What to Do: Start your day at Jamestown — a combination ticket with the Yorktown Victory Center is $20. Tickets are available online at historyisfun.org. (Seriously.) At lunchtime, drive through Williamsburg and stop at the Cheese Shop to pick up a sandwich. Have a picnic on the beach in Yorktown before visiting the Victory Center. At night, head to one of Williamsburg’s many “delis” (pubs) like the Green Leafe Cafe: Have a burger and a beer and make some new friends from the College of William and Mary.

Where to Stay: The Travelodge Williamsburg (120 Bypass Road) is a good deal with a free breakfast, while a number of B&B’s in the area offer a homey feel for a moderate price. Alternatively, you could head back to Richmond for the night and explore the city the next day.

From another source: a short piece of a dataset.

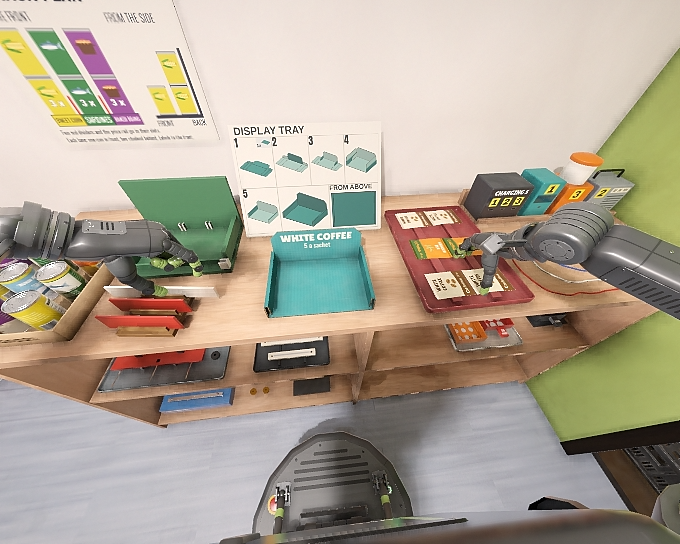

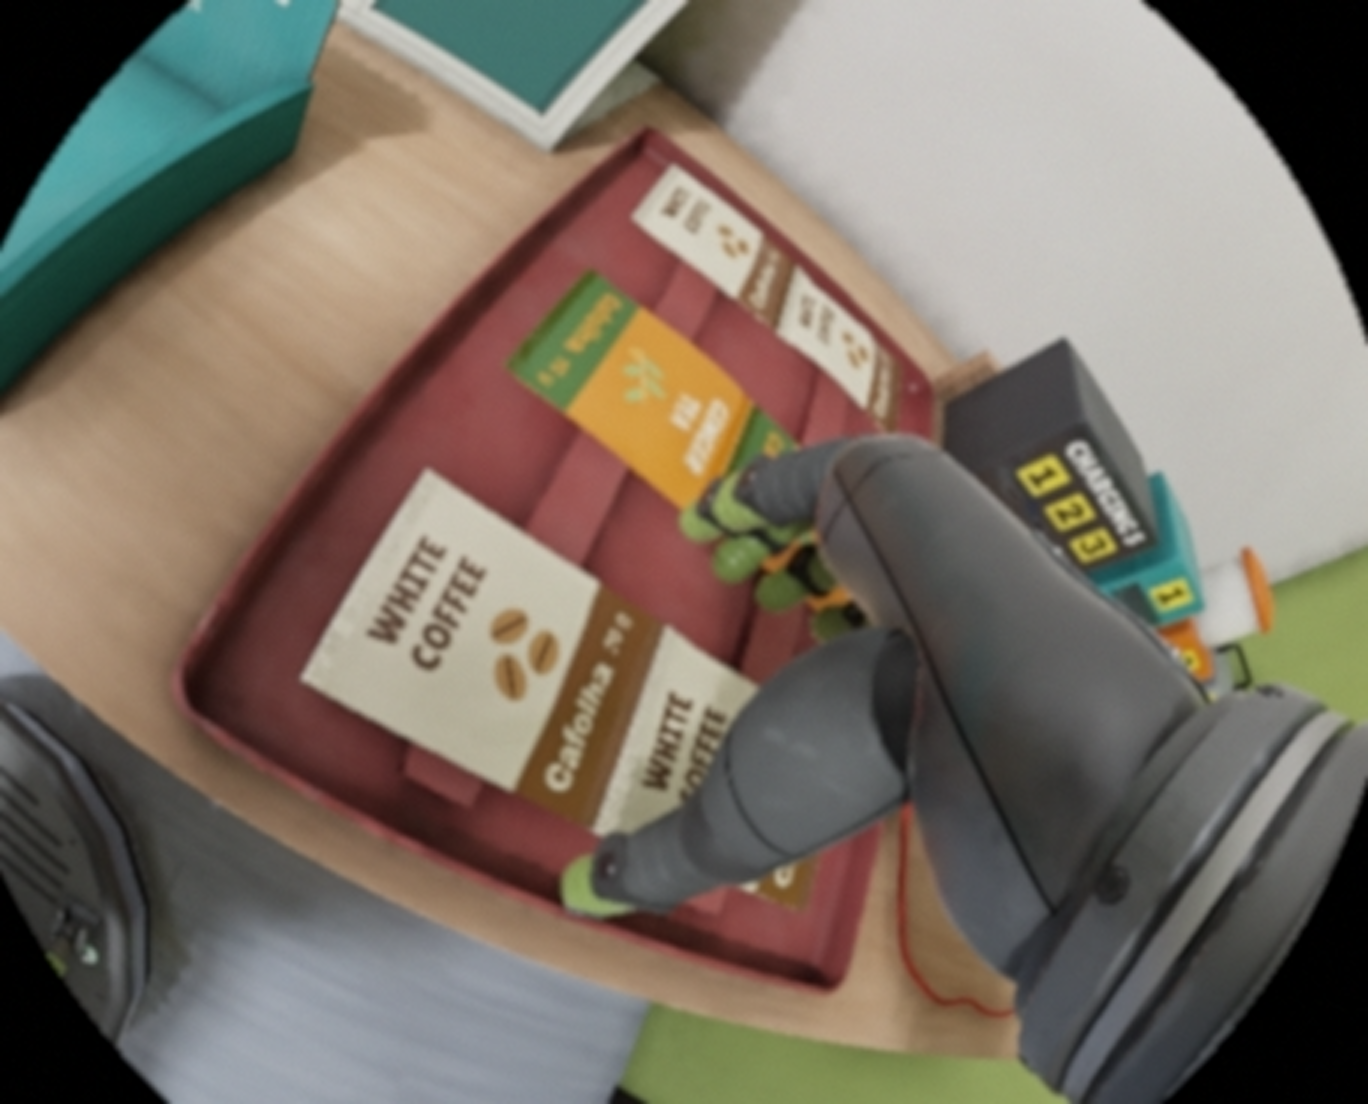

Shenandoah National Park, Va.

If you’re the camping type, Shenandoah National Park, located in Virginia’s Shenandoah Valley, is a great place to escape from the D.C. grind without breaking your budget.

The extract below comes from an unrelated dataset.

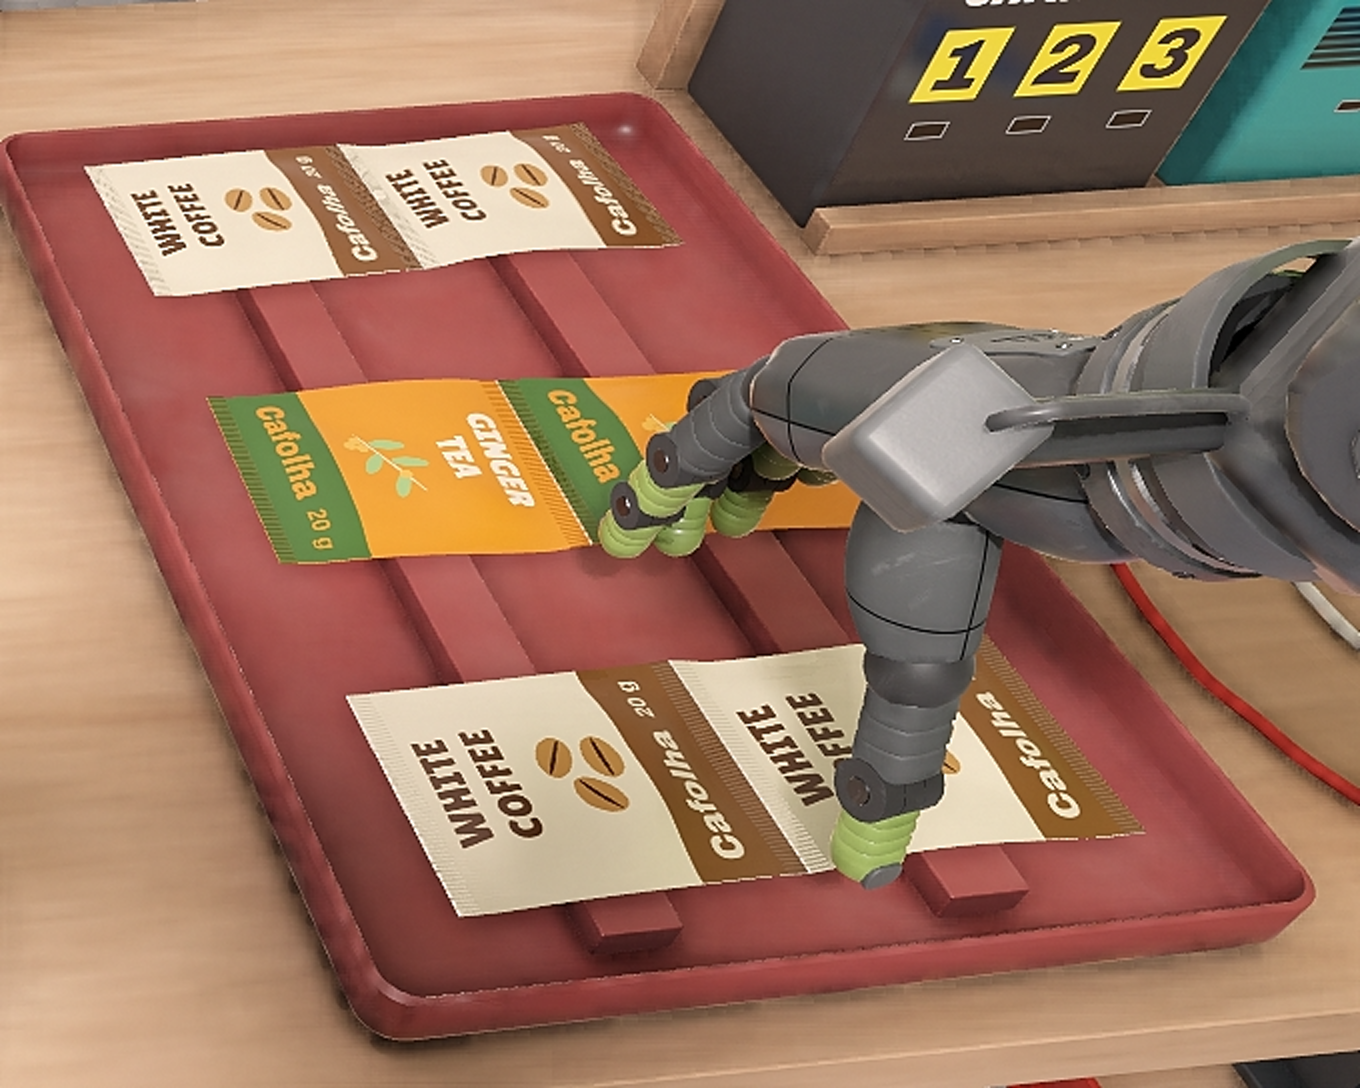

Getting There: Driving from D.C. takes about an hour and a half, depending on where you enter the park. The entry fee for a car (and its passengers) is $15, valid for a week after you purchase it. On your way, you’ll be able to take a trip down Skyline Drive, a scenic route that gives you some of the best views in the park. Speed demons, be warned: The limit is 35 mph throughout the drive.

What to Do: Explore! Visiting nps.gov/shen is crucial for this trip — there, you’ll find route suggestions for a hike, exhibit and ranger talk schedules and guides to the park’s natural attractions. Old Rag Mountain is one of the park’s most popular routes, but it is also its most dangerous. Try it if you’re up for an adventure, or, if you’re new to hiking, stick to a beginner trip like the Rose River Loop, which brings you through a few of the park’s impressive waterfalls, if you’re new to hiking.

Where to Stay: If you’re looking to tackle a two- or three-day hike but don’t want to fend for yourself entirely, campground reservations are available online, or on a first-come, first-serve basis once you’re at the park. For a bit more comfort, stay at one of the nearby lodges — cabin rooms are the least expensive.